Dans cette lettre, Quetelet ne parle pas de ses autres rencontres avec l’astronome François Arago, le mathématicien Joseph Fourier ou encore le naturaliste Alexandre de Humboldt. Quelle audace, mais quel investissement ! Quetelet écoute tous ces savants avec passion, les interroge sans arrêt, leur propose son aide pour lire un manuscrit ou leur fournir un renseignement. Son projet ne peut que leur plaire ! Il n’est pas étonnant que ces hommes l’aident à rédiger le rapport que cet enthousiaste doit remettre à son ministre. Et l’audace va payer… mais, lentement, car l’observatoire ne sera pas terminé avant 1832, année pendant laquelle Quetelet s’y installe avec le statut de directeur.
C’est aussi bien intéressant, la statistique
Devoir attendre huit ans pour voir son projet aboutir permet à Quetelet de s’adonner à de nouvelles activités. Certaines font partie de sa stratégie de persuasion : enseigner l’astronomie et la physique dans des cours publics pour adultes, créer une revue scientifique belge avec son directeur de thèse, utiliser l’Académie pour construire des réseaux de savants… Parmi les autres activités, deux disciplines nouvelles rapportées de Paris l’attirent.

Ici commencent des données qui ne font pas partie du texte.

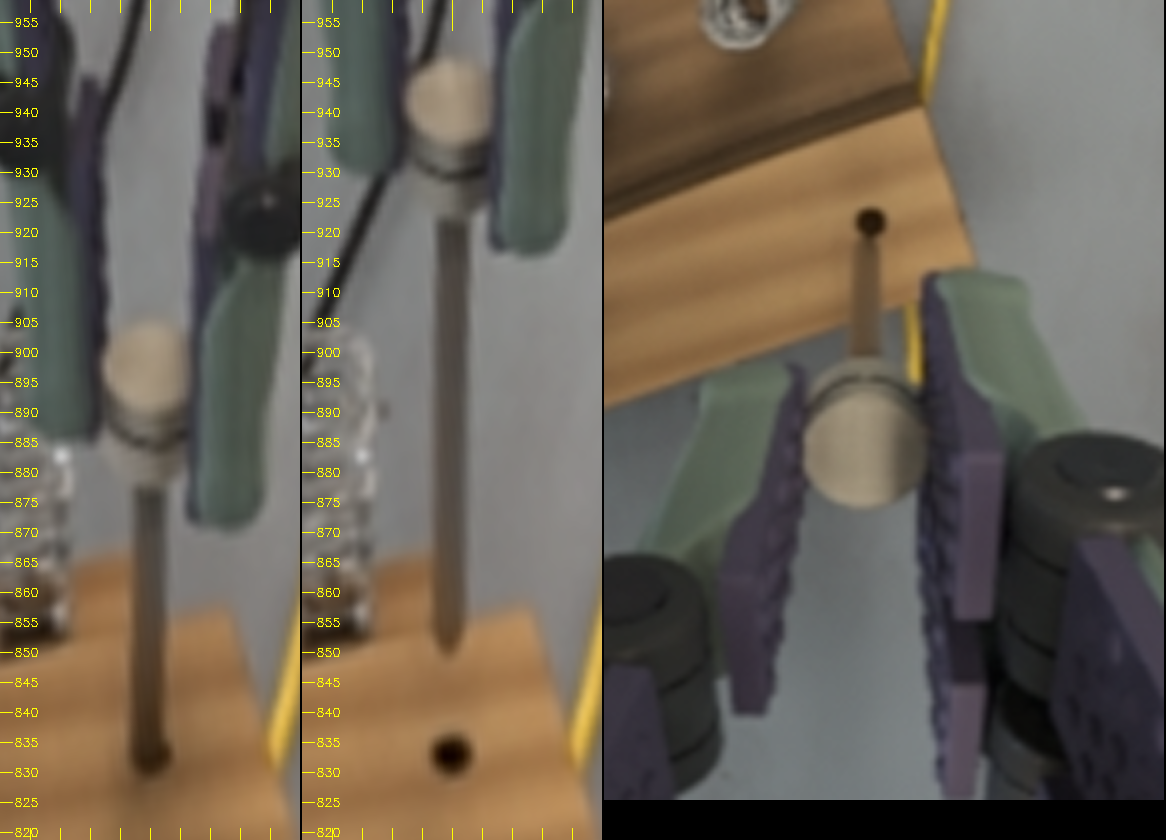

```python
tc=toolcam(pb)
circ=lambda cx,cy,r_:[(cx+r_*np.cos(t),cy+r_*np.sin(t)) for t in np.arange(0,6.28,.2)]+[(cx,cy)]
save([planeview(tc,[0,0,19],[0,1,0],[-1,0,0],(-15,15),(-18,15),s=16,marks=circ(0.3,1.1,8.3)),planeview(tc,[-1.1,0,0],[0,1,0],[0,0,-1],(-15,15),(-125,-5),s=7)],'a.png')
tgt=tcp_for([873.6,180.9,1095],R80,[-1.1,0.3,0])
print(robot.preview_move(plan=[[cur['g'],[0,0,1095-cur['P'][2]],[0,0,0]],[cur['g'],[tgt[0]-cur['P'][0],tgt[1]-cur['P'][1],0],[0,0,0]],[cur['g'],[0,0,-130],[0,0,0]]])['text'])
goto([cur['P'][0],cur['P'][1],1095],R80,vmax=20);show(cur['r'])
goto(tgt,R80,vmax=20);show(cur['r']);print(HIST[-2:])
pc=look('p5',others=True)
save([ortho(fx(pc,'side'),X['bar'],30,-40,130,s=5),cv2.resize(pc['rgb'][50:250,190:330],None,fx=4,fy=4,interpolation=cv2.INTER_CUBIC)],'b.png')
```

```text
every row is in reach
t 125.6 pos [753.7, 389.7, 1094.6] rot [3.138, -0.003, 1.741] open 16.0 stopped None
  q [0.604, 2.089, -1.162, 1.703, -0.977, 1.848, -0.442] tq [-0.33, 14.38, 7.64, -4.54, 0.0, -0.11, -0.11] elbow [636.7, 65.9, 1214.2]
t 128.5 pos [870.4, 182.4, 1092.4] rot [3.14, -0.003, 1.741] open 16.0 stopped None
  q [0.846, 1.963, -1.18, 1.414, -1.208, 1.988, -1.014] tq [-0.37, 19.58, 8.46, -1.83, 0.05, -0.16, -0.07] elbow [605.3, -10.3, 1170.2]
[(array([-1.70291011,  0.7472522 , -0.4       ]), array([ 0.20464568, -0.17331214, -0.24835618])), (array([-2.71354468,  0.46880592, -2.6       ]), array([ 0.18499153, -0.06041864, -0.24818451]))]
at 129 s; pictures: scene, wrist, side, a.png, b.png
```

Il s’agit en premier lieu du calcul des probabilités dont il apprécie l’usage dans le domaine des assurances et qui lui donne l’occasion de proposer des Instructions populaires sur le calcul des probabilités, remarquables d’un point de vue pédagogique[2]. Ce petit livre est publié en 1828, l’année où le gouvernement le nomme astronome (sans observatoire !) et lui demande de renoncer à ses enseignements à l’Athénée.
Il y a par ailleurs la statistique que lui a fait découvrir Fourier. Ce dernier lui présente le docteur Louis-René Villermé, chirurgien pendant l’épopée napoléonienne qui s’est reconverti en s’intéressant à l’hygiène publique avec des analyses statistiques, dont un mémoire sur les prisons qui lui a permis d’être élu à l’Académie de médecine de Paris, en 1823. Quetelet se lance dans des études semblables en Belgique, ce qui lui permet d’ajouter une corde à son arc.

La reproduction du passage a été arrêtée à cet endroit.